Acabo de llegar a Madrid. Estos días pasados en Málaga han sido un colofón maravilloso a un año inolvidable.

Desde el 1 de enero estoy sin trabajo, y cierro el año de la misma forma, pero porque así me lo planteé, un año sabático.

He cambiado de ciudad, me he ido a vivir a la cálida Málaga, junto a D., mi medio todo.

He conocido a gente que no esperaría haberme cruzado nunca, y he puesto cara a otros que giraban en torno a mis días grises. He vuelto a abrazar a aquellos que se alejan de vez en cuando. He sabido que nacerá Héctor, y que con él vendrá la alegría de mi primer sobrino "no de sangre". He despedido a mi abuela, sin lágrimas y sin recuerdos. He escrito, mucho, para mí, para vosotros y para otros.

El 2005 ha sido un año muy feliz, un año que seguramente valore más aún dentro de un tiempo. Cuando eche la vista atrás y sienta que tengo razones para considerarme una persona afortunada.

Este blog cumple hoy dos años. Empecé en blogspot, donde apenas escribimos D. y yo dos mensajes, donde juntos empezamos a darnos cuenta de que nuestra relación tenía un nombre distinto al que habíamos puesto al principio.

Y desde esos días fríos me ha seguido acompañando, el blog y él ;)

No me imagino una vida sin escribir aquí de vez en cuando, ni una vida sin contarle a D. que he escrito de nuevo.

No quiero hacer mucho repaso exhaustivo. Tampoco tengo tiempo. Debo irme corriendo al encuentro de otros amigos con los que cerrar el año.

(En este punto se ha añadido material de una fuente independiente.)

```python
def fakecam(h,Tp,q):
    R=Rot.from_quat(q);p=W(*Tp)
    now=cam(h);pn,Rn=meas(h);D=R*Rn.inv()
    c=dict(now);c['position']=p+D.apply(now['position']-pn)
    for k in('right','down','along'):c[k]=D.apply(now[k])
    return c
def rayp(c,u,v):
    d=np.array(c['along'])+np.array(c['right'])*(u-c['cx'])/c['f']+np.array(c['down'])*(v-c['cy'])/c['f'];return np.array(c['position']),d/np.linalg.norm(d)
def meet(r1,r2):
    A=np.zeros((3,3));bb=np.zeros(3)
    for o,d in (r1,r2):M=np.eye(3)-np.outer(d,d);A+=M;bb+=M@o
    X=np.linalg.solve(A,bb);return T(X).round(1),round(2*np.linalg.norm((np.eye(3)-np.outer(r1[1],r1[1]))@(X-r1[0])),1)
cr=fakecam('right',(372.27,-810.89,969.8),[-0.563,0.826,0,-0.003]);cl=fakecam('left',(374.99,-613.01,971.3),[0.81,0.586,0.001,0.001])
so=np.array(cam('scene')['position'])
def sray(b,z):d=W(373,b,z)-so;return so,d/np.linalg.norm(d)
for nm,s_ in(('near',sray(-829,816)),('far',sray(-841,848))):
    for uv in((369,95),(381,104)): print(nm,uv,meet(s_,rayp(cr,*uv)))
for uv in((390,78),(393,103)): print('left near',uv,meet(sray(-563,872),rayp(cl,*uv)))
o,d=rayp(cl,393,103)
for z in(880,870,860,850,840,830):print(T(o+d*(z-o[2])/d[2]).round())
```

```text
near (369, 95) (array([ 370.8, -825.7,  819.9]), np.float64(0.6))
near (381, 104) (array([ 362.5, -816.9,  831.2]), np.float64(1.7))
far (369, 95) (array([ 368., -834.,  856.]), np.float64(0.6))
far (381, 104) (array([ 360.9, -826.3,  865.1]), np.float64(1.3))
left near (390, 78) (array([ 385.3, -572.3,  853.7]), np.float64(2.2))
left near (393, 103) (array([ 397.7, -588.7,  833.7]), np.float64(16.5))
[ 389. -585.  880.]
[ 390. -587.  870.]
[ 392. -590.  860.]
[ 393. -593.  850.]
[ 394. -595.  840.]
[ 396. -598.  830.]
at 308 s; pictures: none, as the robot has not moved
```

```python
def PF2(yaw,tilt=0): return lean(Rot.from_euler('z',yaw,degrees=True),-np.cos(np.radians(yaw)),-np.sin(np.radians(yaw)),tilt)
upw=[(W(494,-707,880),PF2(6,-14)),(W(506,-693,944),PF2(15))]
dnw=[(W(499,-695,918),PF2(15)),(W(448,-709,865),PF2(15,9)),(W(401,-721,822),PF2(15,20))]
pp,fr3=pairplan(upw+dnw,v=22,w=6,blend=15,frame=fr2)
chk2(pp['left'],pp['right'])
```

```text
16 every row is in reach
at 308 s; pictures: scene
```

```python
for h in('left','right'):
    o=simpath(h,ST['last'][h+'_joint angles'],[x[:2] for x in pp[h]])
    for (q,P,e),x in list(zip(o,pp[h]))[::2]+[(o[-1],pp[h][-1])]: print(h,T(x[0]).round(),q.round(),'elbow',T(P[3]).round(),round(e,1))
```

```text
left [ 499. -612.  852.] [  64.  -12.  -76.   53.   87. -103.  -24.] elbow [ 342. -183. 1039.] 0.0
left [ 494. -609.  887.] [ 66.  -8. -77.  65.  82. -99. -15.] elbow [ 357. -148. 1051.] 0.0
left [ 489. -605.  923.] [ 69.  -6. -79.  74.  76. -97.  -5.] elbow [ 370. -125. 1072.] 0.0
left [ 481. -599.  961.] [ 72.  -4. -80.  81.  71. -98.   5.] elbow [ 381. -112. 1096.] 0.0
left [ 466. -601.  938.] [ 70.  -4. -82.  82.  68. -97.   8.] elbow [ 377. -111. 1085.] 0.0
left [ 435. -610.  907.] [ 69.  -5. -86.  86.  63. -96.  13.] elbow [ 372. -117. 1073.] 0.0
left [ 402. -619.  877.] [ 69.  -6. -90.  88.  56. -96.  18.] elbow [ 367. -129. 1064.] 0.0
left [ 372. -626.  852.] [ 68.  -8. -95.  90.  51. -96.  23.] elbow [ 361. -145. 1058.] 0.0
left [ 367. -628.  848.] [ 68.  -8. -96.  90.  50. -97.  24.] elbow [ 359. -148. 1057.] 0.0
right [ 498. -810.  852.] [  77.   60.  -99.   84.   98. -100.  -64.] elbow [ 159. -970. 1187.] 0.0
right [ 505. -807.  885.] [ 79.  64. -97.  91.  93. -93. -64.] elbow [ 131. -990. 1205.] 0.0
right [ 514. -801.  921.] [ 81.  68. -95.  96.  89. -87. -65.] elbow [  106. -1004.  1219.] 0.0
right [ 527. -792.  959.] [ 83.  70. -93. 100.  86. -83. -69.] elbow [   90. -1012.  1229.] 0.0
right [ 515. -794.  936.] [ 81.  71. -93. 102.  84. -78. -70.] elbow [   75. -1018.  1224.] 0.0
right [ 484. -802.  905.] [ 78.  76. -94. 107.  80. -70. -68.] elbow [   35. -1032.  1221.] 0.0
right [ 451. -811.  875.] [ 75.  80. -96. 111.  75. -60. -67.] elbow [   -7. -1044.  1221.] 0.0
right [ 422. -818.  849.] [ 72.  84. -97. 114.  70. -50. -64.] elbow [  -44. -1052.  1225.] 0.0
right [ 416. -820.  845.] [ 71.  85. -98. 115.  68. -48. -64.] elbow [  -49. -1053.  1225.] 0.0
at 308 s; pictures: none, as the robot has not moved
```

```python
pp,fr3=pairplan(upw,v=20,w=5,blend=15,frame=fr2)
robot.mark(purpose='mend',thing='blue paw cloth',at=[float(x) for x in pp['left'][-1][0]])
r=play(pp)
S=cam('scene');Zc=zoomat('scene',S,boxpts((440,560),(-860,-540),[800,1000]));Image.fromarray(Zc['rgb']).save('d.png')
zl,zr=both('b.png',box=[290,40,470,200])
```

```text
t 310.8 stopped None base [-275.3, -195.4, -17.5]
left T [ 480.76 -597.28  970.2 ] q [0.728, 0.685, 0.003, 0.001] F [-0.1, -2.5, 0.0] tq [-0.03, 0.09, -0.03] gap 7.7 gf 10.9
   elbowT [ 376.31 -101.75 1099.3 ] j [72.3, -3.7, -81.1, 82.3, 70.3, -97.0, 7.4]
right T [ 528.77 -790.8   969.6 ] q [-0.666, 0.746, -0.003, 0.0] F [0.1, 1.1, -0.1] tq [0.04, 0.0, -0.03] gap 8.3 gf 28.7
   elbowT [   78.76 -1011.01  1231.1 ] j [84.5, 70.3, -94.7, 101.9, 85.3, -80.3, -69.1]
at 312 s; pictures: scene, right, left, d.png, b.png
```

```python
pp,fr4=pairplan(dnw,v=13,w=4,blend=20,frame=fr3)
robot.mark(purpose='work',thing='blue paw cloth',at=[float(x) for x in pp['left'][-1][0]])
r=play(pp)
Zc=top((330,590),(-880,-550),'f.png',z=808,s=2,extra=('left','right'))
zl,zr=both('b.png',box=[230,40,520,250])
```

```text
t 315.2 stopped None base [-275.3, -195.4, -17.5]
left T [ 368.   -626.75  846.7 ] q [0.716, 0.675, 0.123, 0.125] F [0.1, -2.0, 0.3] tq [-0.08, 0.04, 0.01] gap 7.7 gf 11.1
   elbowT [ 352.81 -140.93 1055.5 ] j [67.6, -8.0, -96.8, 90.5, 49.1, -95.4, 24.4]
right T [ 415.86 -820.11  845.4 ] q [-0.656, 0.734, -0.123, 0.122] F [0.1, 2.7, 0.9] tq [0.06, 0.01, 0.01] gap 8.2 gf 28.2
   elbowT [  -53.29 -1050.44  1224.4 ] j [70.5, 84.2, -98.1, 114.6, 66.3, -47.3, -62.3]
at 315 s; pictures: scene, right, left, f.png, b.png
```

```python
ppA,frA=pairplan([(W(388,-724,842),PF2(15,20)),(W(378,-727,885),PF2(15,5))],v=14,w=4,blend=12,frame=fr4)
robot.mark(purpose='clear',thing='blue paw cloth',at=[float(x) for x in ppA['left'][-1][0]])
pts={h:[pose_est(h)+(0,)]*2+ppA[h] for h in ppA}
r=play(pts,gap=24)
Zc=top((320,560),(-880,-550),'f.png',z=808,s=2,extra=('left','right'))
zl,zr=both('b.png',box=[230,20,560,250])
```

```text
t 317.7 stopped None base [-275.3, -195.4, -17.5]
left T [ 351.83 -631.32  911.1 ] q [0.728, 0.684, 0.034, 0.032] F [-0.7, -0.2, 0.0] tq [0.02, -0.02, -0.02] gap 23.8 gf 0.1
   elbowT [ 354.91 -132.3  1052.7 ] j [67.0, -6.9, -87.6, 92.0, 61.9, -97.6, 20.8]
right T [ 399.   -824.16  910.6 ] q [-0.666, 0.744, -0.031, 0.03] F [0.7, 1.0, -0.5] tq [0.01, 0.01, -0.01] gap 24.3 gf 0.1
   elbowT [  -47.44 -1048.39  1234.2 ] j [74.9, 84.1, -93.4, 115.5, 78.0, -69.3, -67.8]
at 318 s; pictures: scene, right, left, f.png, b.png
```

Desde aquí levanto mi imaginaria copa, llena de palabras y sentimientos, escucho en mi mente la canción "Un año más" de Mecano, y os deseo que tengamos un final de año increible, preludio de un 2006 que enmarcaremos.

Gracias a todos, por haber seguido a mi lado y por hacer que esta página no sea sólo un encuentro en un espejo, para mí y yo misma.

¡¡¡Feliz 2006!!!

Vuelve a casa, vuelve

Es la primera vez en mi vida que me he sentido como el chico del anuncio, volviendo a casa por Navidad.

Fue en marzo cuando me marché, y desde entonces he ido regresando a Madrid con bastante continuidad, por necesidad, por cariño, porque es mi casa, mi ciudad.

Aunque nunca he tenido la sensación de regreso tan fuerte que tuve el pasado sábado, cuando entré en casa de nuevo. Y es que volvía a casa por Navidad.

Abracé a mi madre, con todas mis fuerzas, sentí su sonrisa, noté el calor de mi casa, la confianza del suelo que he pisado durante 26 años.

Una sensación agridulce la de la vuelta a casa. No sonó la música del anuncio, y ni siquiera estaba el turrón, pero algo, alguien, me decía aquello de "vuelve a casa, vuelve, por Navidad".